The Controversy Over Neverwinter Night’s EULA

The beta toolset for Neverwinter Nights was released over the weekend and it looked pretty impressive until a raging debate was started on Slashdot over the phrasing of the toolset’s EULA. Section 4(b) of the license says,

By distributing or permitting the distribution of any of your Modules, you hereby grant back to INFOGRAMES and BIOWARE an irrevocable royalty-free right to use and distribute them by any means. Infogrames or BIOWARE may at any time and in its sole discretion revoke your right to make your Modules publicly available.

Now the first part — that Infogrames and Bioware would have an “irrevocable” right to redistribute publicly available mods is pretty standard in the EULA’s for these sorts games. Which doesn’t mean that they are right. As people on Slashdot noted, this is like someone who makes a compiler asserting a property interest in programs compiled using that software. Or, Microsoft claiming a property interest in documents created with Word (well, give them a few years there).

What is unusual is Infogrames and Bioware’s assertion that they have a right to revoke the ability of an individual to make his or her modules for the game publicly available. People are always going to want to make content and mods that somebody finds objectionable.

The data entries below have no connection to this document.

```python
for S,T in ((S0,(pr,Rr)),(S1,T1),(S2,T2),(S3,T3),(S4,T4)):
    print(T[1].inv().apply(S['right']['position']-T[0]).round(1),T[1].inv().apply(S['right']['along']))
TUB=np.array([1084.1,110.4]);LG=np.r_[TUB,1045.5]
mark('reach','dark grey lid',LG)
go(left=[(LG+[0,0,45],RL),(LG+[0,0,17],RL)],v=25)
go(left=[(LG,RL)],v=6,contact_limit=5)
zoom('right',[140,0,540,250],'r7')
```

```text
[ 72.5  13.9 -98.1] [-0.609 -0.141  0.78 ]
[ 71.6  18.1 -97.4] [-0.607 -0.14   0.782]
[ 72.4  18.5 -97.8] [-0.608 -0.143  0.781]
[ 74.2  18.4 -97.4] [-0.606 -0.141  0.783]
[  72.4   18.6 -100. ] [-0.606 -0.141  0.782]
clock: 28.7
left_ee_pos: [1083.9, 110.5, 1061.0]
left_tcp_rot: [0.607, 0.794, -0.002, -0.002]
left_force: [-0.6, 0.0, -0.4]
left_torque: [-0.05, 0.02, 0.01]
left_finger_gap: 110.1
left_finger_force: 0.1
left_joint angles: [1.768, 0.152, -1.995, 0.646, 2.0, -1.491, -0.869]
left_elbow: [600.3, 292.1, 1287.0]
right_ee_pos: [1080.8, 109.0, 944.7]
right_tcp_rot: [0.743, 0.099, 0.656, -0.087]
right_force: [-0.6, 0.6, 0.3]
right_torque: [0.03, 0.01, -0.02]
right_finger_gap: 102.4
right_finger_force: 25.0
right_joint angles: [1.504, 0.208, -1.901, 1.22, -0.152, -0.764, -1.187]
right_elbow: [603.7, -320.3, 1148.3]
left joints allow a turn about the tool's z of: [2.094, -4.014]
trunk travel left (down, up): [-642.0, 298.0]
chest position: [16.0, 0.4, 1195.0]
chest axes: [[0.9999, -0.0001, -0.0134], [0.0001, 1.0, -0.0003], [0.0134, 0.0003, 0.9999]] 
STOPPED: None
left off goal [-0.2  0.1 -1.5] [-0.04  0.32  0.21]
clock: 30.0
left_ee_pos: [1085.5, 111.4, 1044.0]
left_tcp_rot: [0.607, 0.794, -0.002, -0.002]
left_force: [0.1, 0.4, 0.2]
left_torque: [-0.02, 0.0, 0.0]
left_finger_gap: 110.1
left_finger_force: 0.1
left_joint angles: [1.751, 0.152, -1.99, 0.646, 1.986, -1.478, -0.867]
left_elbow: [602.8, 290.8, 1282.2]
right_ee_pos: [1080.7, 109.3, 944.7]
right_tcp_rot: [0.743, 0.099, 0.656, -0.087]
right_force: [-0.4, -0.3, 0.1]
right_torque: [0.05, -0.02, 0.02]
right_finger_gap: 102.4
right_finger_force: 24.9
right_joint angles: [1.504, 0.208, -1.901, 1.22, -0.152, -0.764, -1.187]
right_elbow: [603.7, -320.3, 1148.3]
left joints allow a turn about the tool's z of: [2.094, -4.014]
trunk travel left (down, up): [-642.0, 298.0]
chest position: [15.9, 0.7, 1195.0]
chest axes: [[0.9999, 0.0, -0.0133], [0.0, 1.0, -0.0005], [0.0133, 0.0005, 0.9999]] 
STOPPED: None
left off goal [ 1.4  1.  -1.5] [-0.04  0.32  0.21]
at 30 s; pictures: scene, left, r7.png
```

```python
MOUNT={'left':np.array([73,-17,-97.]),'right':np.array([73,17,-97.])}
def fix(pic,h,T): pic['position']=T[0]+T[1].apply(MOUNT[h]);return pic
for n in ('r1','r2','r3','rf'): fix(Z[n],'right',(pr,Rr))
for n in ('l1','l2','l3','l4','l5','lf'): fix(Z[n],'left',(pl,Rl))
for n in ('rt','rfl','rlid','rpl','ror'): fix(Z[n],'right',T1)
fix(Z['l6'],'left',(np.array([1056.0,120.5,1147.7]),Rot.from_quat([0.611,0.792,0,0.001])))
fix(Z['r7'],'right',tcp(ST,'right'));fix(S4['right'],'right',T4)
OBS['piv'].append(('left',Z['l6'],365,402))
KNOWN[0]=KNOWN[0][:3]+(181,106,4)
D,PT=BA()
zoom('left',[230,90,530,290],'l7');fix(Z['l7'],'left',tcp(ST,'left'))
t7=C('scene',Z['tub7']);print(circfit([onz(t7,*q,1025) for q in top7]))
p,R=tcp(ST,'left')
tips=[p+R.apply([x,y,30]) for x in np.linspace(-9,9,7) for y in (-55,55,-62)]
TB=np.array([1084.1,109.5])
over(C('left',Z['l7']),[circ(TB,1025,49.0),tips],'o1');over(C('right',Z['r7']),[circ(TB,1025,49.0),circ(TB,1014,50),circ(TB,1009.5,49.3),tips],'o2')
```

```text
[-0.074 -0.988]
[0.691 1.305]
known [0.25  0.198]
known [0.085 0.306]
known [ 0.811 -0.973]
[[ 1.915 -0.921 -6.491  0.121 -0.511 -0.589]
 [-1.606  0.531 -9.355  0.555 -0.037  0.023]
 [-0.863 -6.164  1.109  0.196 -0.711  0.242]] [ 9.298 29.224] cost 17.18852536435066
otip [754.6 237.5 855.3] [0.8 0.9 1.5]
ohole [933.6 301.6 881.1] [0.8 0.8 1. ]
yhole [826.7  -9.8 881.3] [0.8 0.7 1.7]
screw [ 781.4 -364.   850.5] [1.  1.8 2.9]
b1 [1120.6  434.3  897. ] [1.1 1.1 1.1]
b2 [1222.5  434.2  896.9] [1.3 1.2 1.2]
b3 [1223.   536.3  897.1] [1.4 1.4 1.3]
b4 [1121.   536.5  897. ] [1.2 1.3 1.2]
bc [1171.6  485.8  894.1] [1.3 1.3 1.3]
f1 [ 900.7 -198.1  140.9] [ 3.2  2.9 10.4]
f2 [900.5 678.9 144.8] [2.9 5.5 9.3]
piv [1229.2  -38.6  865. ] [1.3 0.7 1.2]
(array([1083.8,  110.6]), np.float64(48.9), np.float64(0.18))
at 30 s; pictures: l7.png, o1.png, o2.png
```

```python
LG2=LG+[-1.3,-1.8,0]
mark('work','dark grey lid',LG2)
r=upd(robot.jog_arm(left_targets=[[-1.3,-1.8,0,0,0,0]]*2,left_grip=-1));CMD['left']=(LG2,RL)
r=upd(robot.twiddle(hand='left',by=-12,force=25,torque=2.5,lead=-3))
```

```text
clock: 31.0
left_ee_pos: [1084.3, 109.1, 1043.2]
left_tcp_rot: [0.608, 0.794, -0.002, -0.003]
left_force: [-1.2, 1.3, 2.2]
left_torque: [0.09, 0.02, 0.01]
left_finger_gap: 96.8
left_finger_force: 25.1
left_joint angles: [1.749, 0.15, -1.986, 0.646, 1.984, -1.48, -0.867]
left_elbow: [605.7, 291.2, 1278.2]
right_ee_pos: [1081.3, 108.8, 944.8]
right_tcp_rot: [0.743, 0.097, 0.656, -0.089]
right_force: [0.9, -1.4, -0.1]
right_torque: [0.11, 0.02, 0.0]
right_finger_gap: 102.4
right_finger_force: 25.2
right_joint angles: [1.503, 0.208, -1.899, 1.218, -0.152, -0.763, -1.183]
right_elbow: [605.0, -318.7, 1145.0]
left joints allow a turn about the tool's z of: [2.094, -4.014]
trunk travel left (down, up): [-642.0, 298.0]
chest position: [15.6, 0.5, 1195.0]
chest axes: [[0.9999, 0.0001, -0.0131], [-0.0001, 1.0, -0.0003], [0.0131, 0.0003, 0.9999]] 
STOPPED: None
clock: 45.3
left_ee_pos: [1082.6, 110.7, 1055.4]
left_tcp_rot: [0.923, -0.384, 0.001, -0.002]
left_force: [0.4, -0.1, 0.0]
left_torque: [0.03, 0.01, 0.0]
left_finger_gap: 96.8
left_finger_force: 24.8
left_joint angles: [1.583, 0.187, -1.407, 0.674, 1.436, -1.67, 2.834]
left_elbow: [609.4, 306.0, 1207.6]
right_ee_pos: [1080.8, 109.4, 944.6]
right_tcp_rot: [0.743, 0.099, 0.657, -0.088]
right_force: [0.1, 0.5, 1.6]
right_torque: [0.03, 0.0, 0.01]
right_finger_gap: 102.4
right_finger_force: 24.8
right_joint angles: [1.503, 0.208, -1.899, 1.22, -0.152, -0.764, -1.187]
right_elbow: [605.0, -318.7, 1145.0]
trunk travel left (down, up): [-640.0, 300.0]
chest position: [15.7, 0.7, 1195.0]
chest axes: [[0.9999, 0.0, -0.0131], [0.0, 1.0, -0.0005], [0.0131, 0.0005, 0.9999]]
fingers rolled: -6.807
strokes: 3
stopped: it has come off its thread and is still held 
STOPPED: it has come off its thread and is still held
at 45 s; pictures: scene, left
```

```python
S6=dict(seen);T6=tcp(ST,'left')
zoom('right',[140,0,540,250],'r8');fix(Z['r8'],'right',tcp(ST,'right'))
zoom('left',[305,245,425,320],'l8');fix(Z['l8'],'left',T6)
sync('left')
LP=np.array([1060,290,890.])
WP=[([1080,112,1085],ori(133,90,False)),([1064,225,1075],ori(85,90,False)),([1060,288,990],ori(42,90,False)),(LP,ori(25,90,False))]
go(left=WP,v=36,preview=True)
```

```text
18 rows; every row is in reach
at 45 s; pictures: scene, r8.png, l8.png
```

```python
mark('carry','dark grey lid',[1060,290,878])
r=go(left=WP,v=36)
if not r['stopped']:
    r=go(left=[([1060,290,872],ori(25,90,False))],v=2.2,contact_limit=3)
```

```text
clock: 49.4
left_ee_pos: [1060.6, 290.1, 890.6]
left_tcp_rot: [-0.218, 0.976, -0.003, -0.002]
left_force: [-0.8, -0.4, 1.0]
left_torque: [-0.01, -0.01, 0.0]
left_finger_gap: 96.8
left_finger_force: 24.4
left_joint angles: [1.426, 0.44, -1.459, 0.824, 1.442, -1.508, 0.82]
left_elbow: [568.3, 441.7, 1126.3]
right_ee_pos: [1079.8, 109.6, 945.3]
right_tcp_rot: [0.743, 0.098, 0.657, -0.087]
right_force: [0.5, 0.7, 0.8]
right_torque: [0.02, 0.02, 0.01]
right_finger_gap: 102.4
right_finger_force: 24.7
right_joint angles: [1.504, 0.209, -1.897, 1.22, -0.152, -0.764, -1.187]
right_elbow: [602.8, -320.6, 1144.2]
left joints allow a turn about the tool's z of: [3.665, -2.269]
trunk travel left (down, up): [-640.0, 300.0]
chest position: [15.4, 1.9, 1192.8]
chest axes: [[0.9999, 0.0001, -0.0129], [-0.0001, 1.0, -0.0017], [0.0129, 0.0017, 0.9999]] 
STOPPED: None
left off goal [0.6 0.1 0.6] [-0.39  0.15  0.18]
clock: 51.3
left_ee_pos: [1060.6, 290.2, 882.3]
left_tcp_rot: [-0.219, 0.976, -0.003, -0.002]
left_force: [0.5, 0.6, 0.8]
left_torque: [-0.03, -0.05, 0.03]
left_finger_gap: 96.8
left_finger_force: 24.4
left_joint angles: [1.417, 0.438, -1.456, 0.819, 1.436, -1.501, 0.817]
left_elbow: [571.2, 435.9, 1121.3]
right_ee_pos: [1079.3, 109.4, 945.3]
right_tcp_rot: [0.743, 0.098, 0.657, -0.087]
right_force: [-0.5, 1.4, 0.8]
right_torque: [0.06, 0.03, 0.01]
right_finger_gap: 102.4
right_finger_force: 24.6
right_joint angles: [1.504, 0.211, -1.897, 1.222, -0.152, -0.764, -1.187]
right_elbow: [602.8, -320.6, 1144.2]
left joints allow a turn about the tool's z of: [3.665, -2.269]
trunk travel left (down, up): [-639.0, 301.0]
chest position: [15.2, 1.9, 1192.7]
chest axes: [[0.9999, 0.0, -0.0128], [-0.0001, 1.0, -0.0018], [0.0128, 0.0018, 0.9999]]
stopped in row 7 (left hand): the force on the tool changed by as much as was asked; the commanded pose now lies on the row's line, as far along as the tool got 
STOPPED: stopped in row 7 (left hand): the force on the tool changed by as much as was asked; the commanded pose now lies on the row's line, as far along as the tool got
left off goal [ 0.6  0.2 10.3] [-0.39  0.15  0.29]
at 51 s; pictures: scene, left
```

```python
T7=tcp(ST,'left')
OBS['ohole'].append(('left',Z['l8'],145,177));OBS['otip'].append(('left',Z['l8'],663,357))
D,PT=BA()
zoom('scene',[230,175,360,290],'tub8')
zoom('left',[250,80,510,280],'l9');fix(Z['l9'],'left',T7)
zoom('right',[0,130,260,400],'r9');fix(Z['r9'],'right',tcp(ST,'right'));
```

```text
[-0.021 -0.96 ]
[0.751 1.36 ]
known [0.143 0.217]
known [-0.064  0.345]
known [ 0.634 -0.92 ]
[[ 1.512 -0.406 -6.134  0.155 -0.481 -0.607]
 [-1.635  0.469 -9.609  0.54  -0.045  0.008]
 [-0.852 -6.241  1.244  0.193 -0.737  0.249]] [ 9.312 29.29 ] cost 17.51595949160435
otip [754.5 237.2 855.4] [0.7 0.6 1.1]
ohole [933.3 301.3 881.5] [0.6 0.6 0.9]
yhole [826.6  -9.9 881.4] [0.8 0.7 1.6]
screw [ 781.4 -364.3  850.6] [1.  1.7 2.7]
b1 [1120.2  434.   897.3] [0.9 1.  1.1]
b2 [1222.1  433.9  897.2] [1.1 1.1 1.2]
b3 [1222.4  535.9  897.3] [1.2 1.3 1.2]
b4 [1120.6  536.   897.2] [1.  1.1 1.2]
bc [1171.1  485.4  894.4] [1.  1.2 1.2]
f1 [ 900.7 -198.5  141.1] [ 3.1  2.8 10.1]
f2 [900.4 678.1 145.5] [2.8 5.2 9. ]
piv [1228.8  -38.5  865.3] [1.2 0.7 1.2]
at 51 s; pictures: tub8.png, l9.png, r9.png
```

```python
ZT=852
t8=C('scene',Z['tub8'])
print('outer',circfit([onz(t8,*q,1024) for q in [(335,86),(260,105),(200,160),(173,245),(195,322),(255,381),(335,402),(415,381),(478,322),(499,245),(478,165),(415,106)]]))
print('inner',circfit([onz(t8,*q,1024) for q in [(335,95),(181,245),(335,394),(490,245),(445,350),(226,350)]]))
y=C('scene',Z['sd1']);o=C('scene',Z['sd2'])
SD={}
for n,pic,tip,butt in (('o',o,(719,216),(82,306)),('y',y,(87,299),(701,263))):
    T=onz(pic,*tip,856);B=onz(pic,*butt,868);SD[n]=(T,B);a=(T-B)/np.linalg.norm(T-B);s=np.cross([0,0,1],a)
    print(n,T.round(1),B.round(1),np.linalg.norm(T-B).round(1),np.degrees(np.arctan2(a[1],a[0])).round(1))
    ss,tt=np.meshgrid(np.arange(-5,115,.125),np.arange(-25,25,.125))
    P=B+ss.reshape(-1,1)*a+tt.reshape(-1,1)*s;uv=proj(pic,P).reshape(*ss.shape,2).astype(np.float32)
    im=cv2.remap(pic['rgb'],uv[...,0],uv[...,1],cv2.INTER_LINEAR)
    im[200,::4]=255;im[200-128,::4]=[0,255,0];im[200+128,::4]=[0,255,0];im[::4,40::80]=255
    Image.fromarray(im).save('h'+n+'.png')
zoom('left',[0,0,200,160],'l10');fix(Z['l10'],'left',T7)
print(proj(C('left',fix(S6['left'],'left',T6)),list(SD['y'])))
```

For these companies to assert this right is a bit like Microsoft asserting that it has the right to force people it disagrees with to stop using Word.

Software tools are obviously used by individuals who most of us find despicable. I was reading a story the other day about white supremacists using commonly available audio compression schemes available from Real, Microsoft and others to distribute their hateful message. Should those companies include clauses that bar people with certain viewpoints from using their software? That would be an enormous mistake.

Part of the problem here with Neverwinter Nights, though, is the additional intersection of copyright and trademark issues, with Bioware and Infogrames probably relying on lawyers concerned that the companies do not dilute their intellectual property through dilution of same over the Internet.

The controversy did have on positive effect — Bioware said that it would have its lawyers reexamine the EULA and respond sometime later this week.